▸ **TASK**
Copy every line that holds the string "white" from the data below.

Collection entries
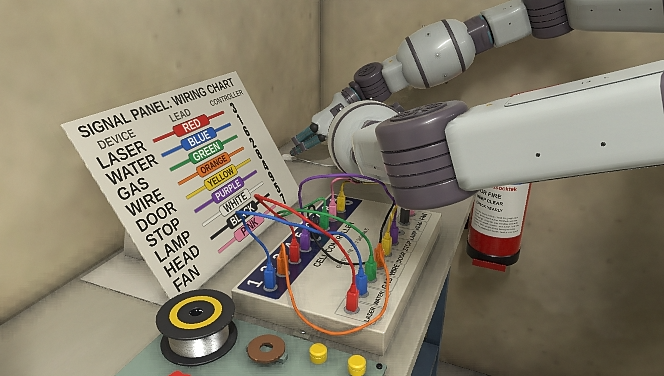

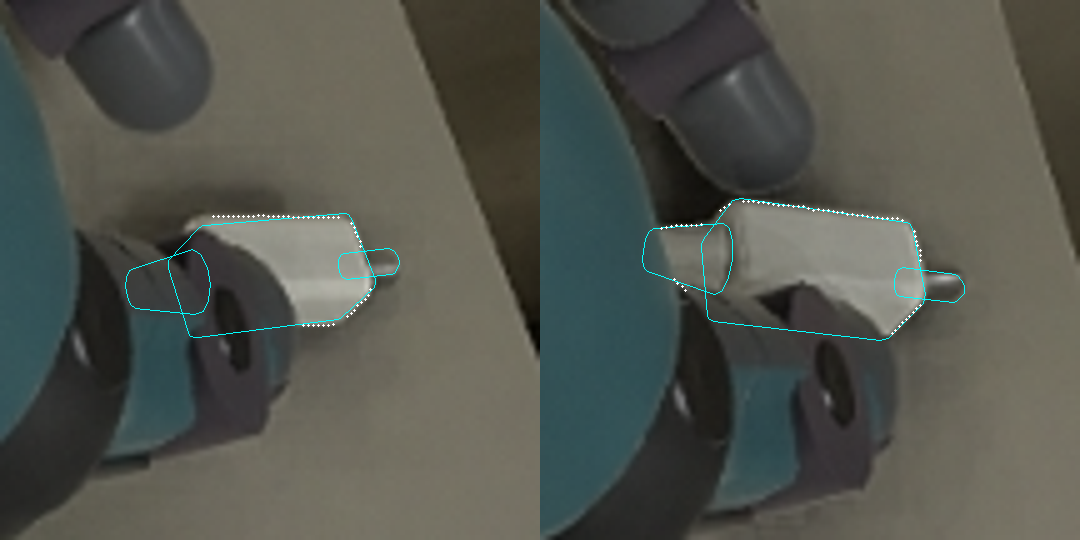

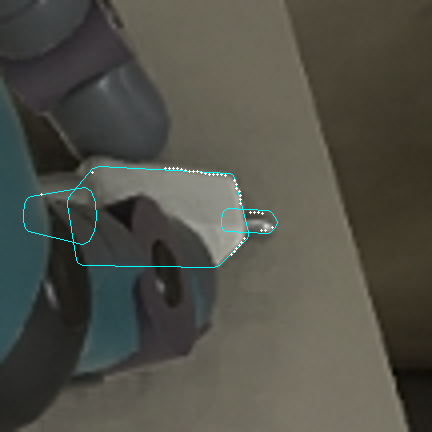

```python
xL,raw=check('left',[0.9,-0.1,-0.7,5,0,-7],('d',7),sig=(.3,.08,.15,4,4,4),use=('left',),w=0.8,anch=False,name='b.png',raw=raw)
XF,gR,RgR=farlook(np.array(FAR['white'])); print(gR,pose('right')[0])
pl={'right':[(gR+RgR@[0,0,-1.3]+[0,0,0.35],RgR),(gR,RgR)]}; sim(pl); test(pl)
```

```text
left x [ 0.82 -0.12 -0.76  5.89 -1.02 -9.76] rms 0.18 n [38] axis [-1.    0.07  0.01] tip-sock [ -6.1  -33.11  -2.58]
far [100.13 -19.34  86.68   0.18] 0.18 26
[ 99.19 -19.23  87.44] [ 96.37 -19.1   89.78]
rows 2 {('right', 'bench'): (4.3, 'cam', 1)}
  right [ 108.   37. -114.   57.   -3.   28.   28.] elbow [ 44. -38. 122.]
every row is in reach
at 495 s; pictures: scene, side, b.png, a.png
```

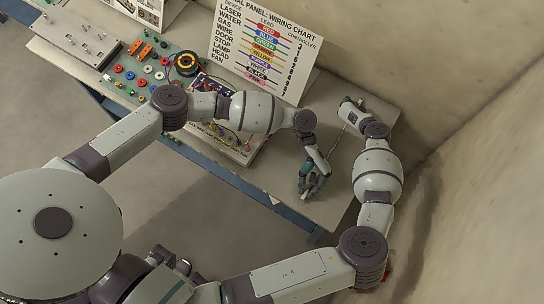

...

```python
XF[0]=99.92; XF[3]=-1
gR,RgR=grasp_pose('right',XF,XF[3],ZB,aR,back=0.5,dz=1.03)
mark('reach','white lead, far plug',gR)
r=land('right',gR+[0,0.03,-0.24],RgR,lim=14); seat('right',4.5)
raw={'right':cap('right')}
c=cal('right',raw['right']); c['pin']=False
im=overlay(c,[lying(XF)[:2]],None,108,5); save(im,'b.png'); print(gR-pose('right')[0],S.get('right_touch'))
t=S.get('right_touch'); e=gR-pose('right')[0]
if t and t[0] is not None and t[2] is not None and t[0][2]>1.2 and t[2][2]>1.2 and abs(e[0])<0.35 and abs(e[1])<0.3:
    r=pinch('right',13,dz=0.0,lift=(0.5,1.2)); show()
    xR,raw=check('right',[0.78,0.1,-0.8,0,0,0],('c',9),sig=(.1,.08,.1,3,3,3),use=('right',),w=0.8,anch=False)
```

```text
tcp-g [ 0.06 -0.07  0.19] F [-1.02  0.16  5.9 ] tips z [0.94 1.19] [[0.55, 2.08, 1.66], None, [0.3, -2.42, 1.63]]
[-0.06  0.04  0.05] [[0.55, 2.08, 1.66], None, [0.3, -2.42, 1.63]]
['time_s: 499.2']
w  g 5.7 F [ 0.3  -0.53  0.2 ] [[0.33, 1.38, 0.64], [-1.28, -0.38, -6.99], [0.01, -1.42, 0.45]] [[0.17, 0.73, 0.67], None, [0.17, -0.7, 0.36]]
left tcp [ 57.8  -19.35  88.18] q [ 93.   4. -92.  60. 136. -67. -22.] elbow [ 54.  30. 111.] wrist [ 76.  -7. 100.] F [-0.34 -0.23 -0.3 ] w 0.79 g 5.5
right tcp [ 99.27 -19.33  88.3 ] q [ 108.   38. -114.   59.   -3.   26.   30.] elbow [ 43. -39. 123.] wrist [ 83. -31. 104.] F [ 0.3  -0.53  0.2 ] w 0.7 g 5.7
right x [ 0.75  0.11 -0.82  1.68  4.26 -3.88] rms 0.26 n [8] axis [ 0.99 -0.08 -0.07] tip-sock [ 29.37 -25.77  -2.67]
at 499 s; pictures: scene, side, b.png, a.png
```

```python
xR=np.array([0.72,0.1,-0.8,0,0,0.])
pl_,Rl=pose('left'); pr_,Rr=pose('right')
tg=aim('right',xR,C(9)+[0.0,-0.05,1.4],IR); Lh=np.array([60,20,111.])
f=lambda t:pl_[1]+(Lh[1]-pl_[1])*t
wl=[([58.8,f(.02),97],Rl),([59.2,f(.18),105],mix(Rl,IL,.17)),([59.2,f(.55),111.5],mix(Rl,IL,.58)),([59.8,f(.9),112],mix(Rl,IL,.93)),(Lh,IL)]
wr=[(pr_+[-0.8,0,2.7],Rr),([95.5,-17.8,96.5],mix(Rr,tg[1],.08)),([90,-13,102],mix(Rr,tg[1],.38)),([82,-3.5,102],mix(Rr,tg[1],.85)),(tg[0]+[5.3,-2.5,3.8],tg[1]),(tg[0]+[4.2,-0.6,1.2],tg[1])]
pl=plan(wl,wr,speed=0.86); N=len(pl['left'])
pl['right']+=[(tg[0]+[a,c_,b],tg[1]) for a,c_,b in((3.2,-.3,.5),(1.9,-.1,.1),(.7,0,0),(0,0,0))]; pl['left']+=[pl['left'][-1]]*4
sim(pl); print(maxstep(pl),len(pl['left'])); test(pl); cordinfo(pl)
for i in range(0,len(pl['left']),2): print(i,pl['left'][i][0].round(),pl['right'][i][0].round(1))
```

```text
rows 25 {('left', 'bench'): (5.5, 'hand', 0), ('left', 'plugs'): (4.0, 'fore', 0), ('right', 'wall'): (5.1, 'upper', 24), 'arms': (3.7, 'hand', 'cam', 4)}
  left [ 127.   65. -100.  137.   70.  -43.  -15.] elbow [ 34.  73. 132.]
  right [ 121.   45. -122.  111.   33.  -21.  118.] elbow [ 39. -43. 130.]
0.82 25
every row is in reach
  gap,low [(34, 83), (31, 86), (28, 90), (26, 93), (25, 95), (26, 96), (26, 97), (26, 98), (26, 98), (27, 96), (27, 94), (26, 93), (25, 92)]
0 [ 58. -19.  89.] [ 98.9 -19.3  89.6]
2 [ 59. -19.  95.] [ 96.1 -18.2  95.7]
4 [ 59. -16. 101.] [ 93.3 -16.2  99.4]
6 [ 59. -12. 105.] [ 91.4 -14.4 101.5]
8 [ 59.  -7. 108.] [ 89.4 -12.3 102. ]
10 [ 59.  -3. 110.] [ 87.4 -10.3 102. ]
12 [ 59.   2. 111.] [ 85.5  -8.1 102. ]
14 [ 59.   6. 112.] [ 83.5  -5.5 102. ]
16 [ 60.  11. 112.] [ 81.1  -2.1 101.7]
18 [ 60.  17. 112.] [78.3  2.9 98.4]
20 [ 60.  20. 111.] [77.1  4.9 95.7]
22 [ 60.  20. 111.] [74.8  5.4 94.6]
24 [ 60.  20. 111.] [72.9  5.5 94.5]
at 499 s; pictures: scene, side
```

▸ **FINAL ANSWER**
XF,gR,RgR=farlook(np.array(FAR['white'])); print(gR,pose('right')[0])
mark('reach','white lead, far plug',gR)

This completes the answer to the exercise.